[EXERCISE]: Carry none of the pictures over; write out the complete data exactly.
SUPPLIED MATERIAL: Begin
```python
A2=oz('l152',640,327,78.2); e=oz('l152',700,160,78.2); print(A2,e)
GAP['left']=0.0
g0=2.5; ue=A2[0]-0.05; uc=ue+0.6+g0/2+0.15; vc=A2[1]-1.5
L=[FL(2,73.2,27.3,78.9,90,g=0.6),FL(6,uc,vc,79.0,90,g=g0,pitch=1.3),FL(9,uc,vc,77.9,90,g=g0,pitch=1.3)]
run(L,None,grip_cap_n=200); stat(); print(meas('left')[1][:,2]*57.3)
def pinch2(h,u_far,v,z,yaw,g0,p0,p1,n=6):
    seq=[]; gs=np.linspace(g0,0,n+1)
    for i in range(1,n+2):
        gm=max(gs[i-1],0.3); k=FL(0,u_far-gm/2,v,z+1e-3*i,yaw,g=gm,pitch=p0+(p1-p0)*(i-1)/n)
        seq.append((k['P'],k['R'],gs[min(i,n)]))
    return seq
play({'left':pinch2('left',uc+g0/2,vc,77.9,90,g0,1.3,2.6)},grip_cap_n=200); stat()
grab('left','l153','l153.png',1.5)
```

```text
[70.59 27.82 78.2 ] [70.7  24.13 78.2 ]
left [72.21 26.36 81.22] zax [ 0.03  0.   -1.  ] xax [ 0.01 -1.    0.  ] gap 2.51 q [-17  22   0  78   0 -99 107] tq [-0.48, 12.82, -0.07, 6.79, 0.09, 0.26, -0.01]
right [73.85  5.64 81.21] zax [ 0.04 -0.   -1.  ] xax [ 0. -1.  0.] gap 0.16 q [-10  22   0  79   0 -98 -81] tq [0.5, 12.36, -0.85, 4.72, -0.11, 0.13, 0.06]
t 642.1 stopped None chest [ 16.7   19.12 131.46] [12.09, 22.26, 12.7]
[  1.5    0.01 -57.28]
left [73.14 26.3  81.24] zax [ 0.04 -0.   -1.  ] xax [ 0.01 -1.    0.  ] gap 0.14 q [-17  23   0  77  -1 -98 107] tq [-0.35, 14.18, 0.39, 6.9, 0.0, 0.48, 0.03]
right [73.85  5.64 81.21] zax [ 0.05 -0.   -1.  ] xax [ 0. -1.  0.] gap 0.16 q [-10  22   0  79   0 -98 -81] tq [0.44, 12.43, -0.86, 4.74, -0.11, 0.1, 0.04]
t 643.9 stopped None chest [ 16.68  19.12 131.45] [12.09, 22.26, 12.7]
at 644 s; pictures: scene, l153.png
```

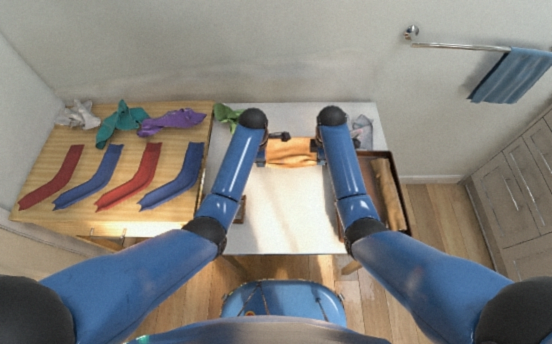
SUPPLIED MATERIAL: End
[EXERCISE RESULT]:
```python
A2=oz('l152',640,327,78.2); e=oz('l152',700,160,78.2); print(A2,e)
GAP['left']=0.0
g0=2.5; ue=A2[0]-0.05; uc=ue+0.6+g0/2+0.15; vc=A2[1]-1.5
L=[FL(2,73.2,27.3,78.9,90,g=0.6),FL(6,uc,vc,79.0,90,g=g0,pitch=1.3),FL(9,uc,vc,77.9,90,g=g0,pitch=1.3)]
run(L,None,grip_cap_n=200); stat(); print(meas('left')[1][:,2]*57.3)
def pinch2(h,u_far,v,z,yaw,g0,p0,p1,n=6):
    seq=[]; gs=np.linspace(g0,0,n+1)
    for i in range(1,n+2):
        gm=max(gs[i-1],0.3); k=FL(0,u_far-gm/2,v,z+1e-3*i,yaw,g=gm,pitch=p0+(p1-p0)*(i-1)/n)
        seq.append((k['P'],k['R'],gs[min(i,n)]))
    return seq
play({'left':pinch2('left',uc+g0/2,vc,77.9,90,g0,1.3,2.6)},grip_cap_n=200); stat()
grab('left','l153','l153.png',1.5)
```

```text
[70.59 27.82 78.2 ] [70.7  24.13 78.2 ]
left [72.21 26.36 81.22] zax [ 0.03  0.   -1.  ] xax [ 0.01 -1.    0.  ] gap 2.51 q [-17  22   0  78   0 -99 107] tq [-0.48, 12.82, -0.07, 6.79, 0.09, 0.26, -0.01]
right [73.85  5.64 81.21] zax [ 0.04 -0.   -1.  ] xax [ 0. -1.  0.] gap 0.16 q [-10  22   0  79   0 -98 -81] tq [0.5, 12.36, -0.85, 4.72, -0.11, 0.13, 0.06]
t 642.1 stopped None chest [ 16.7   19.12 131.46] [12.09, 22.26, 12.7]
[  1.5    0.01 -57.28]
left [73.14 26.3  81.24] zax [ 0.04 -0.   -1.  ] xax [ 0.01 -1.    0.  ] gap 0.14 q [-17  23   0  77  -1 -98 107] tq [-0.35, 14.18, 0.39, 6.9, 0.0, 0.48, 0.03]
right [73.85  5.64 81.21] zax [ 0.05 -0.   -1.  ] xax [ 0. -1.  0.] gap 0.16 q [-10  22   0  79   0 -98 -81] tq [0.44, 12.43, -0.86, 4.74, -0.11, 0.1, 0.04]
t 643.9 stopped None chest [ 16.68  19.12 131.45] [12.09, 22.26, 12.7]
at 644 s; pictures: scene, l153.png
```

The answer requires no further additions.